Flight Director Gene Kranz at his Mercury Control Center console. (Photo: NASA)

The agency’s near-legendary flight controller Gene Kranz always set the tone in launch control with his calm, confident and professional manner. He would display very little emotion in the thick of a mission and he always remained focused on the tasks that lay ahead, like a general before a battle. He was not one to quibble or stay silent if he felt someone had underperformed, and he is quite adamant that Grissom did not blow the hatch.

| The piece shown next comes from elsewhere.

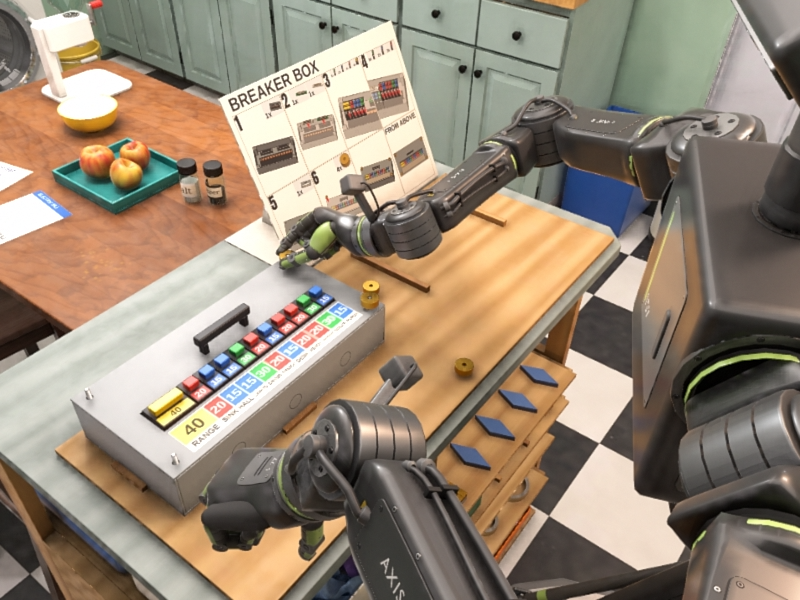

“I spent a lot of time with Gus,” Kranz stated. “Everybody alleges that the guy panicked. Gus is not the kind of guy who would panic… he is a very controlled per­son. I also knew we had an inherently different hatch design, from the standpoint of a release mechanism, to the other [Shepard] one. I knew the limitations in testing, and if Gus says he didn’t do it, then he didn’t do it. It’s that straightforward.”15

Another front-line exponent of Gus Grissom was McDonnell engineer Guenter Wendt, who helped insert Grissom and the other early astronauts into their spacecraft prior to hatch closure. Wendt, who died in May 2010, was a staunch admirer of Grissom. “We cannot prove what happened,” he told interviewer Jim Banke in June 2000. “It was an unexplained anomaly. But we know that Grissom did not blow the hatch.”

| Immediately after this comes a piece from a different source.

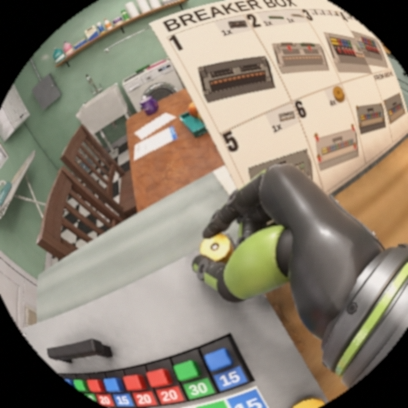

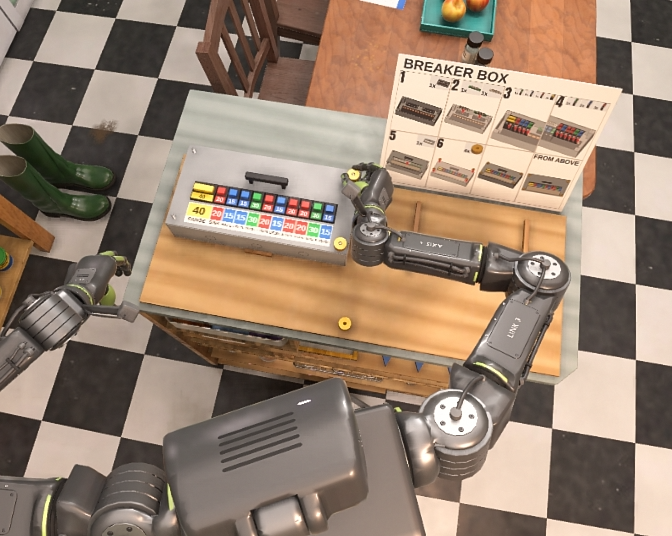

“GRISSOM DID NOT BLOW THE HATCH”

Former McDonnell Pad Leader Guenter Wendt (Photo: NASA)

Based upon his interview with Wendt, Banke later wrote that to detonate the ord­nance, either Grissom would have had to firmly bang his wrist on a plunger inside the capsule, or a recovery diver alongside the spacecraft in the water could move a small panel on the outside and pull a T-shaped handle in the event that the astronaut was disabled. Later experience would show that if a Mercury astronaut were to detonate the hatch from the inside, the amount of force necessary to hit and activate the plunger would leave a nasty bruise, which Grissom didn’t have.

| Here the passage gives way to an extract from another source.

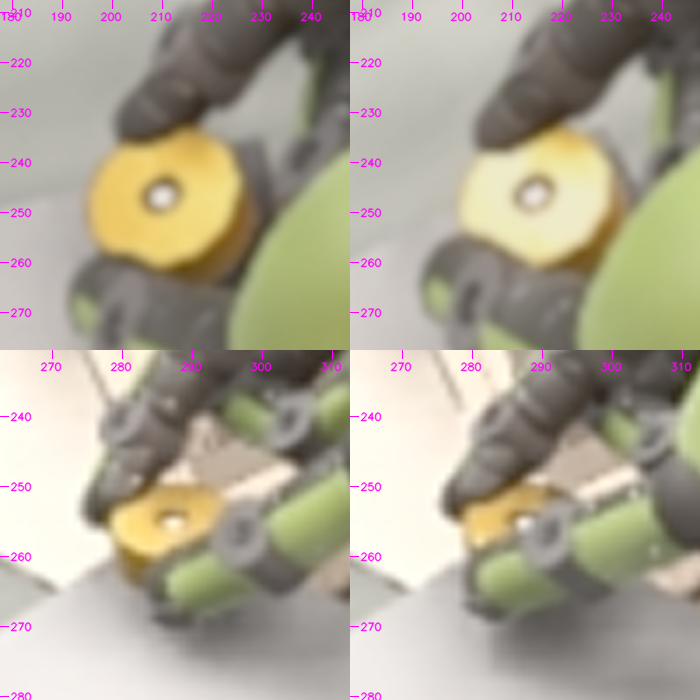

It was put to Wendt that perhaps the switch on the outside of the capsule was acci­dentally pulled. Wendt responded with a theory that the small panel on the outside of Liberty Bell 7 might have broken off as the spacecraft deployed its main parachute or shortly thereafter. In one transmission to Alan Shepard in the Mercury Control Center, Grissom said “you might make a note” of the fact that there was a six-by-six-inch hole in the parachute which Wendt said approximated the size of the access panel. Then, after splashdown, Wendt believes something may have tugged on the exposed handle just enough to cause the hatch to blow – perhaps a parachute line or a line associated with the green dye markers deployed from the capsule after splashdown. It is a known fact that after Grissom quickly egressed from the sinking spacecraft he reported becoming tangled in a marker line outside the hatch.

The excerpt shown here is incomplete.